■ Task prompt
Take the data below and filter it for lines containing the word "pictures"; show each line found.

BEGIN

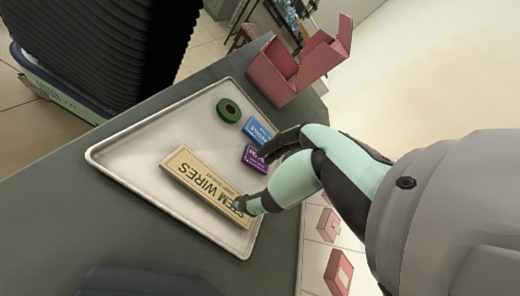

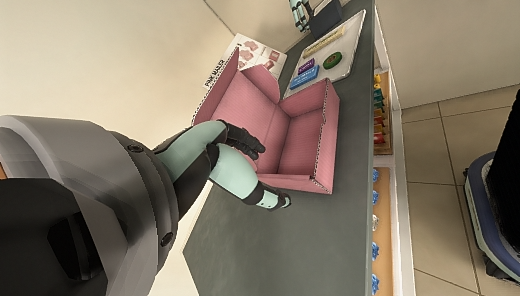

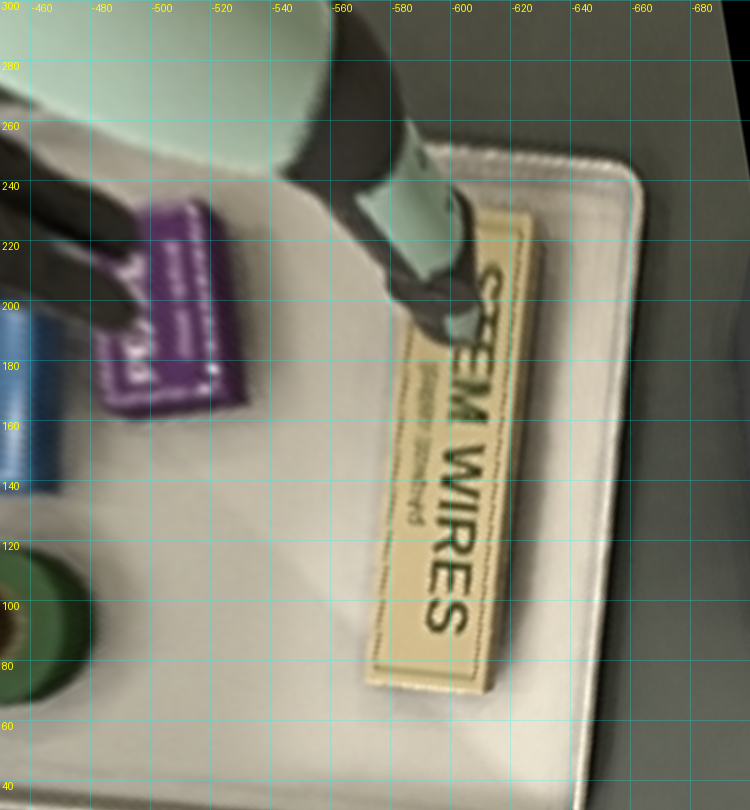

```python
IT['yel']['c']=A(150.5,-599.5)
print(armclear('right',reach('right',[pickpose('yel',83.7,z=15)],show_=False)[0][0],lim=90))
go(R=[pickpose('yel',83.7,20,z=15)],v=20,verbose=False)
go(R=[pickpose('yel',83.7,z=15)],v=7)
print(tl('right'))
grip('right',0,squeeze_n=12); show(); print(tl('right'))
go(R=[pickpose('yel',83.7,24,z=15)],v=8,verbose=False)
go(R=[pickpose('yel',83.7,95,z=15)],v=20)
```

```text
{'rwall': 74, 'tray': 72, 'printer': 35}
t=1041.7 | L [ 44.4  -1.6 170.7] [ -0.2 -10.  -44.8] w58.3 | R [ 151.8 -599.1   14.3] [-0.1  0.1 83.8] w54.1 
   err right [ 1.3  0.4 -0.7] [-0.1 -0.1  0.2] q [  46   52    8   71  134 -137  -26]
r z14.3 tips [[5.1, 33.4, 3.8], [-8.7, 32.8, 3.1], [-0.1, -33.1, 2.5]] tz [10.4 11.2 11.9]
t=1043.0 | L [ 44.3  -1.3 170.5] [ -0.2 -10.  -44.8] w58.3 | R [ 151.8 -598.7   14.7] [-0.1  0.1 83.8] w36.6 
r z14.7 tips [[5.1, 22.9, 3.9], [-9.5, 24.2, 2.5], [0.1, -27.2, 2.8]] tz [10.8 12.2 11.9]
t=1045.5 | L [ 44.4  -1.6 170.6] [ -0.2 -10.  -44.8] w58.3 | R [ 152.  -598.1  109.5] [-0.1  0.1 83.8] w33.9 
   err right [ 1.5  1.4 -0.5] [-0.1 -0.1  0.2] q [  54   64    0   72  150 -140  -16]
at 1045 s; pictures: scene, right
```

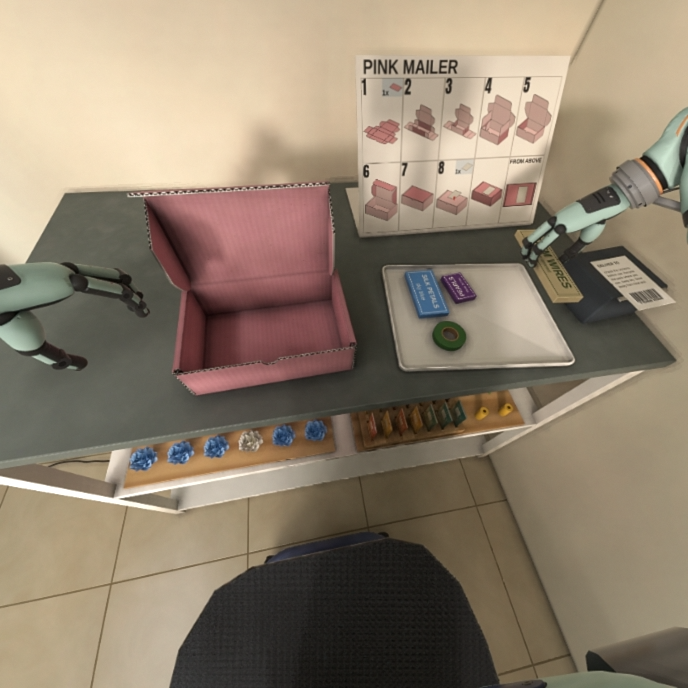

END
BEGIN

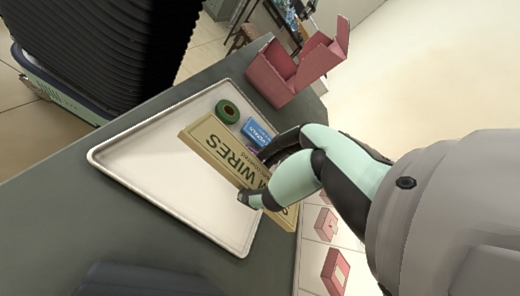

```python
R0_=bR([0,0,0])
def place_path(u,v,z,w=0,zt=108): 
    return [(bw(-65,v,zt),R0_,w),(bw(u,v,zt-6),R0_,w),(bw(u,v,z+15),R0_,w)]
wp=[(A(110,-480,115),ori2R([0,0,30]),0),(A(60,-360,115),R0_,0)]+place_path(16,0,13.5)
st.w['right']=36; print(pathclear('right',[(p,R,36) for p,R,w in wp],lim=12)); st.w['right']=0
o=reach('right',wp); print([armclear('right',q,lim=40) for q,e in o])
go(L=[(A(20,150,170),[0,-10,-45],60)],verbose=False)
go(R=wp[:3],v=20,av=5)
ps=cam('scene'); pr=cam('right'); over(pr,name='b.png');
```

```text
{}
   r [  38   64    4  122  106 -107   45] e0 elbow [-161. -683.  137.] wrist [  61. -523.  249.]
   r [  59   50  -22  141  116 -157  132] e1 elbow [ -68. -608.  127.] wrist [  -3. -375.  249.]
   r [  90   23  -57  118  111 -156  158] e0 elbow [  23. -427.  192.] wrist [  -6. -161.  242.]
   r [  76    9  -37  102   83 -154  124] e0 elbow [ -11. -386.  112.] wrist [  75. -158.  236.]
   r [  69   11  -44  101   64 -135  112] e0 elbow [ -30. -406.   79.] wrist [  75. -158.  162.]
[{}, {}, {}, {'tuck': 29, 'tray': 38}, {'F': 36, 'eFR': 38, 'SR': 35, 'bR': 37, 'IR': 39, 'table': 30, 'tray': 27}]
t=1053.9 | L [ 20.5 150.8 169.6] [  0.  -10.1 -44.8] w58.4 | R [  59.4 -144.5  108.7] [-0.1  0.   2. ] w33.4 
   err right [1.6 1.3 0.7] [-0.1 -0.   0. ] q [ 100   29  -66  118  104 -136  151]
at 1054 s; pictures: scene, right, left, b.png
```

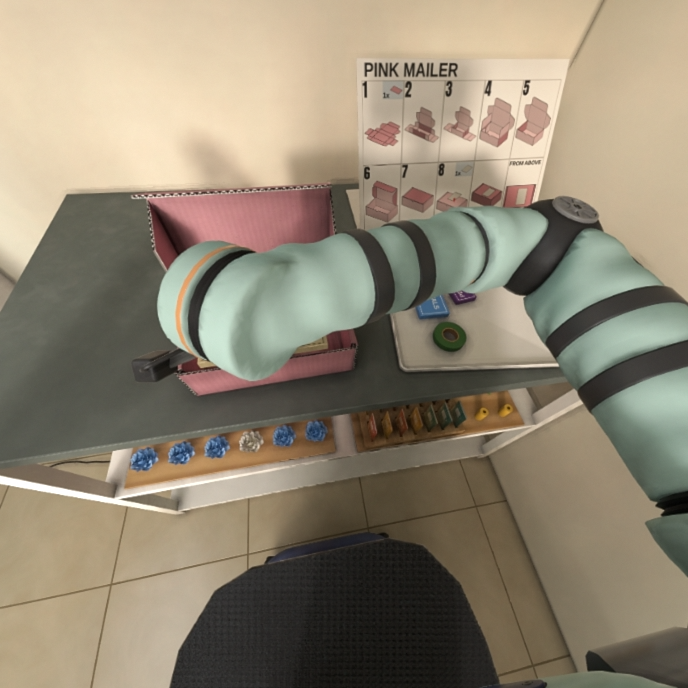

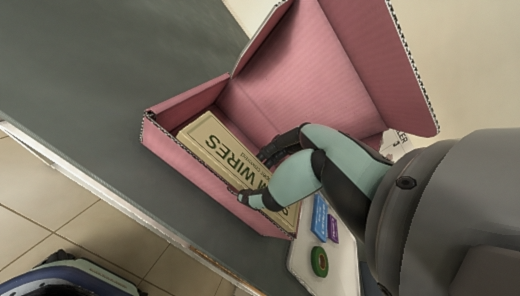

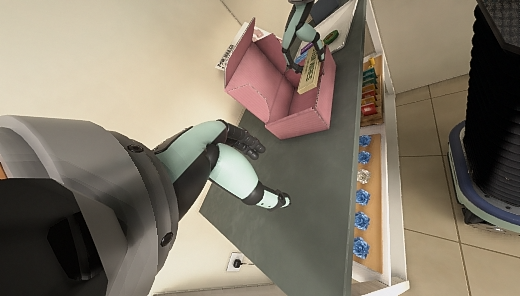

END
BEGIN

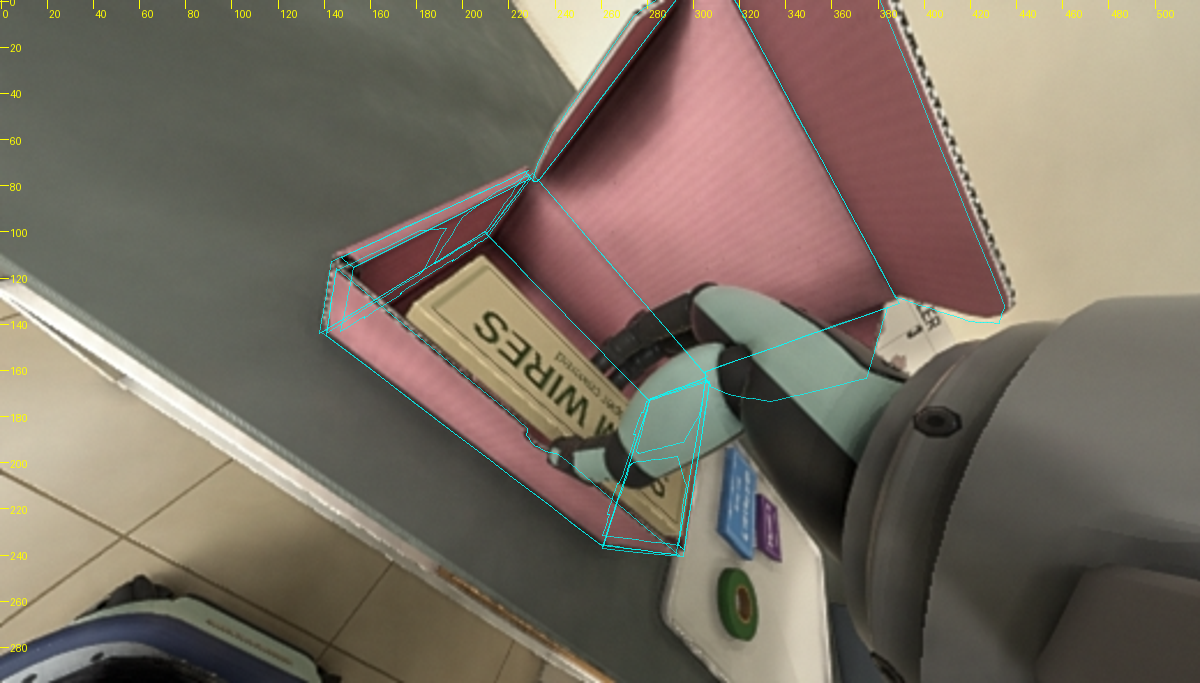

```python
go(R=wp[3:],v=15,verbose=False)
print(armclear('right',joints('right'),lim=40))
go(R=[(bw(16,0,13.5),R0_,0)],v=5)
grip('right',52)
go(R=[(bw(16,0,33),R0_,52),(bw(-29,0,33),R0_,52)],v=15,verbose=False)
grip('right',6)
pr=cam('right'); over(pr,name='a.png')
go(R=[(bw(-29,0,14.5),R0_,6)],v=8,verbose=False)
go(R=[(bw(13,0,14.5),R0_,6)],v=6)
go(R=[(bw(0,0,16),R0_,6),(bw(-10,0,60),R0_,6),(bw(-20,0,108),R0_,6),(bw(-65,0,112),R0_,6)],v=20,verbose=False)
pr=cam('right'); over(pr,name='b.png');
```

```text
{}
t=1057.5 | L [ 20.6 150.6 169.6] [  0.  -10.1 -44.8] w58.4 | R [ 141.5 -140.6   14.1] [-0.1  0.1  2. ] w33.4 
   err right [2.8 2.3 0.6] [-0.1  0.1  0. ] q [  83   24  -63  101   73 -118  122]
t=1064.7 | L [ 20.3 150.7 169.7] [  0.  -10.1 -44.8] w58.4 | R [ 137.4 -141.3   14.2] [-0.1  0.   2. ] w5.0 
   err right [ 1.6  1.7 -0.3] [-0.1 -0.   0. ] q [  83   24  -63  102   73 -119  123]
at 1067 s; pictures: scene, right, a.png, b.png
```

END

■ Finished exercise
at 1045 s; pictures: scene, right
at 1054 s; pictures: scene, right, left, b.png
at 1067 s; pictures: scene, right, a.png, b.png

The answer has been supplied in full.